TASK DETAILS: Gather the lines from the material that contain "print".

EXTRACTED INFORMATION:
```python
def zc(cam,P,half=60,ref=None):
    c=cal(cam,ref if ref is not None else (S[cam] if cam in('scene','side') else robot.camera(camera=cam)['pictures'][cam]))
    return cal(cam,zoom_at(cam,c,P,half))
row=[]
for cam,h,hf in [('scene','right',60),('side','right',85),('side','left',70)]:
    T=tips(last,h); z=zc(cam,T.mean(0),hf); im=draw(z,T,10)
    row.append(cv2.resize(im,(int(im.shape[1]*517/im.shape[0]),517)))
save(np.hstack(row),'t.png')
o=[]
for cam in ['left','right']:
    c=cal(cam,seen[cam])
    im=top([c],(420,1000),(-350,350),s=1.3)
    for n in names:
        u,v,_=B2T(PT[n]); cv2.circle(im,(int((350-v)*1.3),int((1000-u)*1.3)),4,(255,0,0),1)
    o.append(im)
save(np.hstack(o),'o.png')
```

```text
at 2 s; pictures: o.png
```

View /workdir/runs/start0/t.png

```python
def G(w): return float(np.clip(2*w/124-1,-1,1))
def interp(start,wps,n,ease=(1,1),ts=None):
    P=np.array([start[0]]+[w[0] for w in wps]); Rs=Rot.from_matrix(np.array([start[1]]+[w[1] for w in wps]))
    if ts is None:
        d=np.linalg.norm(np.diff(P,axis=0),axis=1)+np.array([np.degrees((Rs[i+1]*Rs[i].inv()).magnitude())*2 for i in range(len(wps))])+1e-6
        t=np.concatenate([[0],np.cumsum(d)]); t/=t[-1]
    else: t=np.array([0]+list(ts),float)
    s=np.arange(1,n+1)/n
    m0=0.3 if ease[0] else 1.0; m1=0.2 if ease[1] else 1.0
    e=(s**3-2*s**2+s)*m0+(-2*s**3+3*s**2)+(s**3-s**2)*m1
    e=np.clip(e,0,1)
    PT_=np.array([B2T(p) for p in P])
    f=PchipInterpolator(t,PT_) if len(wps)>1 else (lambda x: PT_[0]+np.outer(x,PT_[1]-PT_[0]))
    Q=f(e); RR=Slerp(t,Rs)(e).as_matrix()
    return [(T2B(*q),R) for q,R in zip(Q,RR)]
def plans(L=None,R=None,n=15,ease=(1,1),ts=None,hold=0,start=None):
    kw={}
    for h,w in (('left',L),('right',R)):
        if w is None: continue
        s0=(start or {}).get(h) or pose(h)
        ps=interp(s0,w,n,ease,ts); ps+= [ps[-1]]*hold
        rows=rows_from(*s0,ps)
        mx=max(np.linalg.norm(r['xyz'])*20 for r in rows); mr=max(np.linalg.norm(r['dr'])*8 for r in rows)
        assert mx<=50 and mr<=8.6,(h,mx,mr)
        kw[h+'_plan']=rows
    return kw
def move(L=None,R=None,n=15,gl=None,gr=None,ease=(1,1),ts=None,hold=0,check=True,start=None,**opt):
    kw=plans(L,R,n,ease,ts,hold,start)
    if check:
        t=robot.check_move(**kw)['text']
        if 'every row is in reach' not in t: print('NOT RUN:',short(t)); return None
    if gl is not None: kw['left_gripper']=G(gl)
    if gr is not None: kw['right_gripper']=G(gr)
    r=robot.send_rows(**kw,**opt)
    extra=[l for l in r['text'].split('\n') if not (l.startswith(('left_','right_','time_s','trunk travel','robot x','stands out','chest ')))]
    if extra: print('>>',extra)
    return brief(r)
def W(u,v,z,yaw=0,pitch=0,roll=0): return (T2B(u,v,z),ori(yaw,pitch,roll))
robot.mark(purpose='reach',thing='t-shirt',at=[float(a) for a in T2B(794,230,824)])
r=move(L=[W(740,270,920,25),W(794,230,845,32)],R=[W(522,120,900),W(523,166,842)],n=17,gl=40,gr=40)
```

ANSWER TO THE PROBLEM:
        if 'every row is in reach' not in t: print('NOT RUN:',short(t)); return None
    if extra: print('>>',extra)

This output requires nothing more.